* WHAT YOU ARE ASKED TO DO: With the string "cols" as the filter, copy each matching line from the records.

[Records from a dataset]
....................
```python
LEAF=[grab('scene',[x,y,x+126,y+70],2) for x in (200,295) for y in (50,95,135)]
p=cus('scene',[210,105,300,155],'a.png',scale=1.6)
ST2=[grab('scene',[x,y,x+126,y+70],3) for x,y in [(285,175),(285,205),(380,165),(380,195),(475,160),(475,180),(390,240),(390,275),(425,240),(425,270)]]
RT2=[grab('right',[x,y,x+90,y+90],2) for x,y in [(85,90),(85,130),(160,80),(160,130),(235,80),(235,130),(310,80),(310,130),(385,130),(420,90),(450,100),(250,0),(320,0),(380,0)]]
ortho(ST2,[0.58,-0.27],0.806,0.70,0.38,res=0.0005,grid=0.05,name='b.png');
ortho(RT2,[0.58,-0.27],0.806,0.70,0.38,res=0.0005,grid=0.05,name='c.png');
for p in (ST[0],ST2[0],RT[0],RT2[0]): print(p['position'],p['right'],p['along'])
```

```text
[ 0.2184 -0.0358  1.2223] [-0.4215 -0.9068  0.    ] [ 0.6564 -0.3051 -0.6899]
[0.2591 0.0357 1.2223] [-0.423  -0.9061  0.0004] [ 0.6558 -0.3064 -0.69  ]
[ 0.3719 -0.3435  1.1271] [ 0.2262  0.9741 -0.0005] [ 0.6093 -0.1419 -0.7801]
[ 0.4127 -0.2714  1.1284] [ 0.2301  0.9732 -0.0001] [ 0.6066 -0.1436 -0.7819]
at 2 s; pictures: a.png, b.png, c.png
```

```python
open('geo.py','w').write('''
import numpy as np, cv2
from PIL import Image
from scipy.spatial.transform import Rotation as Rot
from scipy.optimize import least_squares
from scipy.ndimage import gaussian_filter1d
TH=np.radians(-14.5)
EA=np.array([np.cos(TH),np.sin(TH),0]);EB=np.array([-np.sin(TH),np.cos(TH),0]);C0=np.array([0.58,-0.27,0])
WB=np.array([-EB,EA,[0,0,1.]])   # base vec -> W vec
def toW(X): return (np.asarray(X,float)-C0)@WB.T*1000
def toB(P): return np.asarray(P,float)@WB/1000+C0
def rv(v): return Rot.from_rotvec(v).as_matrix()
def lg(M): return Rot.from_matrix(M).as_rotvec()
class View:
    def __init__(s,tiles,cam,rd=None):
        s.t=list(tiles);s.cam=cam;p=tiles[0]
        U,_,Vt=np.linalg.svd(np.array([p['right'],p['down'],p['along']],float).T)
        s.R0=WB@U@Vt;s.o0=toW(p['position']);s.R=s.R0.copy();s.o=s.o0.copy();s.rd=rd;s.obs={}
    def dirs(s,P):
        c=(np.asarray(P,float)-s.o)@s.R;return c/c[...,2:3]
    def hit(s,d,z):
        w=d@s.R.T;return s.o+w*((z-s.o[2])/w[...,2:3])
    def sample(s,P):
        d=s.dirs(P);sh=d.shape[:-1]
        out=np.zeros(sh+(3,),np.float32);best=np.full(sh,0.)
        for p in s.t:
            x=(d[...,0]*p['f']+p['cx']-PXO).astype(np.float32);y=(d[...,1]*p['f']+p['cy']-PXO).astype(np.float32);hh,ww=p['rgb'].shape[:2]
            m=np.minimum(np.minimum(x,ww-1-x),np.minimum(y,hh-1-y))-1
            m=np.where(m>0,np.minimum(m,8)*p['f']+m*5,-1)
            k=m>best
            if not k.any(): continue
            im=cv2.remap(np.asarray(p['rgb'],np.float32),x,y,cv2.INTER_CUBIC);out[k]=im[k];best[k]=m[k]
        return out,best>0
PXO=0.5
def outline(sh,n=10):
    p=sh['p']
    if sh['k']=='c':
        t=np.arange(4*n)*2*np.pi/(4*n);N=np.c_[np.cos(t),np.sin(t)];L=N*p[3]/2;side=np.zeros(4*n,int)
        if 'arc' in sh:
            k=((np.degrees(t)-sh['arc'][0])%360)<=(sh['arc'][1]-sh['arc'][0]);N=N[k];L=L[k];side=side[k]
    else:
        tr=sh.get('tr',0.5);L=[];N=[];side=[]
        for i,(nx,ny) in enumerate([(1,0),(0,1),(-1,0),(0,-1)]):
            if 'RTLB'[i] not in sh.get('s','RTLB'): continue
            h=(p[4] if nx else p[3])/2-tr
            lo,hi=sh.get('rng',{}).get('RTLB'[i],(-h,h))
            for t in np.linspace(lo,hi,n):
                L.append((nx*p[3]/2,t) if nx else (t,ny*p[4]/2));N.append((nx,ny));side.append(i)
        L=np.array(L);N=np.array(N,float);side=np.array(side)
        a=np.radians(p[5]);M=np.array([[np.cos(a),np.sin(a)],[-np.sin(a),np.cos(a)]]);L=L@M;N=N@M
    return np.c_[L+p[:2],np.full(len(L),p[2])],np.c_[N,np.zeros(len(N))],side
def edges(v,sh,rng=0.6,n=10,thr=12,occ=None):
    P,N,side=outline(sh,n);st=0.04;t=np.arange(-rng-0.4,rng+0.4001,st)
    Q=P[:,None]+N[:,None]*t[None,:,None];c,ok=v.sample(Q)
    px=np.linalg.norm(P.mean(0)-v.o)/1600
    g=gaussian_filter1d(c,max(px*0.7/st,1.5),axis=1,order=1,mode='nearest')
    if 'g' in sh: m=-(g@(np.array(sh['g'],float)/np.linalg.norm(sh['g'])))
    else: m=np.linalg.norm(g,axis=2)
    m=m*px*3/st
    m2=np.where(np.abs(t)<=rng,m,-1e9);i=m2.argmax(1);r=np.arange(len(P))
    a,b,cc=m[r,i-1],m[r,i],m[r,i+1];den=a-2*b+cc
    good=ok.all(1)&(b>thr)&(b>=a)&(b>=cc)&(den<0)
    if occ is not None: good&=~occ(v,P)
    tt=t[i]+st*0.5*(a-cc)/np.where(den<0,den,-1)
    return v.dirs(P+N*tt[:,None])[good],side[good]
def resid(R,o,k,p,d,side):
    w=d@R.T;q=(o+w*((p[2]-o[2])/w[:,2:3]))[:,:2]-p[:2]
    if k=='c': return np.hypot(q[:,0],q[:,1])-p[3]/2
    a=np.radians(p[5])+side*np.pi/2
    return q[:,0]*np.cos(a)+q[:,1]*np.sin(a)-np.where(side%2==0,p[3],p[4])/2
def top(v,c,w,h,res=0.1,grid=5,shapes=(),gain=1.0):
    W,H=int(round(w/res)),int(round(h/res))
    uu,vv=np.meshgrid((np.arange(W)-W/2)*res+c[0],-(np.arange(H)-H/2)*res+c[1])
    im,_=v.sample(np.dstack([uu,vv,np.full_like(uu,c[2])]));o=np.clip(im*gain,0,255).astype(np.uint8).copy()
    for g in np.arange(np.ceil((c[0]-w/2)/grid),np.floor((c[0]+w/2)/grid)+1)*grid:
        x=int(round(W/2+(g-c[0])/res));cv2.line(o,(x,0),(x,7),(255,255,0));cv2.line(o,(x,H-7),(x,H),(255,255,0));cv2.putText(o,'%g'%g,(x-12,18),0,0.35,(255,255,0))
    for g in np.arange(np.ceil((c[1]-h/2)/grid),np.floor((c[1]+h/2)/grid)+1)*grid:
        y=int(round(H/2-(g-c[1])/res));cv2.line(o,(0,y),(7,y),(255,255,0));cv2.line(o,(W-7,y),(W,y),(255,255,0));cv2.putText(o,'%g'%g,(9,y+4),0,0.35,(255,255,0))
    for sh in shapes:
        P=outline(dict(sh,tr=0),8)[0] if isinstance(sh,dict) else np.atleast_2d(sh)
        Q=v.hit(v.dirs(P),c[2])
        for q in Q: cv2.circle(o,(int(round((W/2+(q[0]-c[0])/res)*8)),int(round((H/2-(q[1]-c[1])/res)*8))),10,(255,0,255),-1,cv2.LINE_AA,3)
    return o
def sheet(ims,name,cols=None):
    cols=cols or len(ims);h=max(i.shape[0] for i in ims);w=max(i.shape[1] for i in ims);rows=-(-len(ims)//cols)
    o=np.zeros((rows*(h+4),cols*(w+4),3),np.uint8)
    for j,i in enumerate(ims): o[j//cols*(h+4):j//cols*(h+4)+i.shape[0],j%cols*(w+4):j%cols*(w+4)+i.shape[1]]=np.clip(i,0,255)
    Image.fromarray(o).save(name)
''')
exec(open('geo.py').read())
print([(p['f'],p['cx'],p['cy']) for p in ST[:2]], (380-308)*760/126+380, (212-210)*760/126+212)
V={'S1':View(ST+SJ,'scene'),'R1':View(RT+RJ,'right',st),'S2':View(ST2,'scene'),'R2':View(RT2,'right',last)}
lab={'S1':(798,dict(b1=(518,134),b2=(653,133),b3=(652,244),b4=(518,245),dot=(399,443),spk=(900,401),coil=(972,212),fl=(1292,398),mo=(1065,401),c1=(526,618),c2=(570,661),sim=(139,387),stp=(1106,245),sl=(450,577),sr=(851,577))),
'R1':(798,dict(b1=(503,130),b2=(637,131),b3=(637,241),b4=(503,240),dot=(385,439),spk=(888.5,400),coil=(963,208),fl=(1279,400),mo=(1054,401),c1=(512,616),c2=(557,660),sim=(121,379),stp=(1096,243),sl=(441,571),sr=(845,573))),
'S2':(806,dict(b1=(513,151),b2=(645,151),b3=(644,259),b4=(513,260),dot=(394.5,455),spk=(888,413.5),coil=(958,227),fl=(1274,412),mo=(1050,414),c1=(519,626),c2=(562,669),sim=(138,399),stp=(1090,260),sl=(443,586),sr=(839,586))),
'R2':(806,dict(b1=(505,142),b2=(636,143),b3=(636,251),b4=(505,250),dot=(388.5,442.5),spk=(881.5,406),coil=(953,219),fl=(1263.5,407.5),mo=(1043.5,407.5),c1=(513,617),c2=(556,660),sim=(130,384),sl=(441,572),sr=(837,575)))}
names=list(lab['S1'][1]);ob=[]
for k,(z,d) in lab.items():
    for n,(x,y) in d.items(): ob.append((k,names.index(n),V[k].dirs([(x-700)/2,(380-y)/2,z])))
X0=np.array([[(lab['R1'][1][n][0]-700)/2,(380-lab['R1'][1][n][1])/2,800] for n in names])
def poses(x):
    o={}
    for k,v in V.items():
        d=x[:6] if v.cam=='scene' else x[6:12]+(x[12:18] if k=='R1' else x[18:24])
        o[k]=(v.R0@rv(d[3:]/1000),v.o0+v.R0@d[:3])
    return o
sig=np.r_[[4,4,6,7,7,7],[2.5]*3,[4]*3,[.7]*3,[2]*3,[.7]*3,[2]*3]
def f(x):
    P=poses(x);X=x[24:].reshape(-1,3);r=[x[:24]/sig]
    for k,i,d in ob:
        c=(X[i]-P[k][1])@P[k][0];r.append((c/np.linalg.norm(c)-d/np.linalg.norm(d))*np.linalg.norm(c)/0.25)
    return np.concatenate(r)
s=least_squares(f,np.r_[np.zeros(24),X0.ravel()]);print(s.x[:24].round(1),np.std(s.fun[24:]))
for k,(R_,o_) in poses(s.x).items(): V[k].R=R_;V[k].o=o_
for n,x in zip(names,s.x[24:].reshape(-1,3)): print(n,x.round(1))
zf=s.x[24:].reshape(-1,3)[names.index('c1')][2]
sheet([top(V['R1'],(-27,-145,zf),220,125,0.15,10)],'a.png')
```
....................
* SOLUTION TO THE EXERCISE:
def sheet(ims,name,cols=None):
    cols=cols or len(ims);h=max(i.shape[0] for i in ims);w=max(i.shape[1] for i in ims);rows=-(-len(ims)//cols)
    o=np.zeros((rows*(h+4),cols*(w+4),3),np.uint8)
    for j,i in enumerate(ims): o[j//cols*(h+4):j//cols*(h+4)+i.shape[0],j%cols*(w+4):j%cols*(w+4)+i.shape[1]]=np.clip(i,0,255)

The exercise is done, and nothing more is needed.